Fewer black and Latino teachers are entering the profession nationwide, and lately more have left. But while turnover was high last year at BUSD, black and Latino teachers are leaving at similar rates to white teachers.

Of all teachers hired in the past seven years, 58% are still employed by the district, according to a report by the assistant superintendent of human resources. This is true for 56% of hired black teachers, 57% of white teachers, and 58% of Latino teachers. Of the Asian teachers hired in the past seven years, 66% are still employed in the district.

This year, BUSD is taking steps to improve its hiring practices. Historically, BUSD has been “late to release, slow to interview and even slower to hire,” said Spencer Pritchard, head of Berkeley High’s African American studies department and leader of the union’s Teachers of Color network. This is a complaint that has been repeatedly brought to the school board over the past five years.

But this year, in an effort to tap into a larger pool of applicants, especially teachers of color, BUSD has moved its hiring process forward several weeks before spring break. Much of the effort is led by Cat Cabral, who manages the district’s recruiting and retention work.

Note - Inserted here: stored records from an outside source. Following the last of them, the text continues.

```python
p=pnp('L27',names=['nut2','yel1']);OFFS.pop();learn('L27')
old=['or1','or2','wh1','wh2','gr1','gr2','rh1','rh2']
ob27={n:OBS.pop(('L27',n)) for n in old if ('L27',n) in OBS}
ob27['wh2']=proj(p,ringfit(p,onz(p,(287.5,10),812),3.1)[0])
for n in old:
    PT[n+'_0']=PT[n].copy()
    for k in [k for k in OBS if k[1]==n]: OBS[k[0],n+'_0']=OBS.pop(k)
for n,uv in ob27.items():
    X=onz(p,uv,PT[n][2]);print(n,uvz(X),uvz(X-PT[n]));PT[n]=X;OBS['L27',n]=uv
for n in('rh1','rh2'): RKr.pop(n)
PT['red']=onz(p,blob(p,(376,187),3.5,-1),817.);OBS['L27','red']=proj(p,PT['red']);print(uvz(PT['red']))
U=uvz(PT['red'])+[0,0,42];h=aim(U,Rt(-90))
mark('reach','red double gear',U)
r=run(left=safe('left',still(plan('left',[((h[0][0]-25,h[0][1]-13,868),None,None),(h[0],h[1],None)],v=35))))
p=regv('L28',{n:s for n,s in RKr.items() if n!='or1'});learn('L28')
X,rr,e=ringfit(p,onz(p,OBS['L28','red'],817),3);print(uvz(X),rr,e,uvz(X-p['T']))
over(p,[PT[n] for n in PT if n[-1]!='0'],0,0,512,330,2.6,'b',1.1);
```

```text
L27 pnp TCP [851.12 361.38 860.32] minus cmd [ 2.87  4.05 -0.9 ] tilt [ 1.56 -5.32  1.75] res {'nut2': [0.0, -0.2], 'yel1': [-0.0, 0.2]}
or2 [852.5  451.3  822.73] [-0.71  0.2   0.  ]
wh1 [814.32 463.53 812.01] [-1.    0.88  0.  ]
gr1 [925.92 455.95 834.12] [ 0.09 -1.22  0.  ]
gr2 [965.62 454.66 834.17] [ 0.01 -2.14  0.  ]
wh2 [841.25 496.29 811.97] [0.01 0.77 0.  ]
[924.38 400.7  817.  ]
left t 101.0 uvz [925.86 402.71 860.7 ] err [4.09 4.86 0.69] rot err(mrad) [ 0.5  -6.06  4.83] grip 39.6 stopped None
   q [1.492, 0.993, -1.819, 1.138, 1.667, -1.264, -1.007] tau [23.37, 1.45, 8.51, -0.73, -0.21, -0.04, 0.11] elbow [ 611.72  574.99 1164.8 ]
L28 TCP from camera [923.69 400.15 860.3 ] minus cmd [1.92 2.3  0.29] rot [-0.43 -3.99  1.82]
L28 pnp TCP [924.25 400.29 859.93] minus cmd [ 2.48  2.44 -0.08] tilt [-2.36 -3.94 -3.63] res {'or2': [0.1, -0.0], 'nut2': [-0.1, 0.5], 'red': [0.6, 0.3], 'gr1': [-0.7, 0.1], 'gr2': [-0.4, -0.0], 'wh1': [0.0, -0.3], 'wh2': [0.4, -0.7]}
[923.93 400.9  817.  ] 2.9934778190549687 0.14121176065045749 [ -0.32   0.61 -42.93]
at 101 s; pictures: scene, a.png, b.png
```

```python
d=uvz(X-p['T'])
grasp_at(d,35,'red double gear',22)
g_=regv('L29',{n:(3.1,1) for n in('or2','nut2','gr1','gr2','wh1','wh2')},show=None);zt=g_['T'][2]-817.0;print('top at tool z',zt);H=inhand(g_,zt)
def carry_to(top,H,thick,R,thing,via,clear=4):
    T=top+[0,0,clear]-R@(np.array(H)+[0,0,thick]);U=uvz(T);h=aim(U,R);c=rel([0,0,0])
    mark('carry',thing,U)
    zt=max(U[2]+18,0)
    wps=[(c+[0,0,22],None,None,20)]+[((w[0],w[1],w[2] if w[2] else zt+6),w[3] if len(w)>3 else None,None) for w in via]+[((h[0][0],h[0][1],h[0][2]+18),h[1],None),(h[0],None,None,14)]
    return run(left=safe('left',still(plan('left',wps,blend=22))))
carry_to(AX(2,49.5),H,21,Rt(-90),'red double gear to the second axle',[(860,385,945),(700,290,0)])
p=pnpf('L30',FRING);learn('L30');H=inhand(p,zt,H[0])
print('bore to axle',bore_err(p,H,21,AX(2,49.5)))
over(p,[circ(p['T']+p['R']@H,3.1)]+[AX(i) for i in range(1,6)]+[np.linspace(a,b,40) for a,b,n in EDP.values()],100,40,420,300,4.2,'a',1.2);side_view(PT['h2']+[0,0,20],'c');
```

The district is also working with the Alameda County Office of Education to bring student teachers into the classroom through the county’s teacher training program — the hope is that new teachers will commit to working in the district after earning their masters and teaching students in the district. And BUSD held a job fair in March, attended by 40 potential candidates, and plans to hold another one specifically for special education teachers.

A problem that goes beyond the BUSD

It will take time to judge the impact of these measures on solving a problem that many consider to be more important than the BUSD.

Meyer pointed to California’s funding formula, which ranks lowest of any state in the country when it comes to school funding.

Pritchard said there is “a deeper issue about teachers of color entering education” and teachers remaining in the profession generally. “But at Berkeley High,” he said, “I think our leadership demonstrates that anti-racism is a priority, and that helps.”

Lake hopes to return to BUSD one day, but she said her ability to do so will depend as much on the affordability of the region as a whole as it does on teacher salaries. For now, however, she said it remains difficult to work in a public service profession “and still have a future in this community”.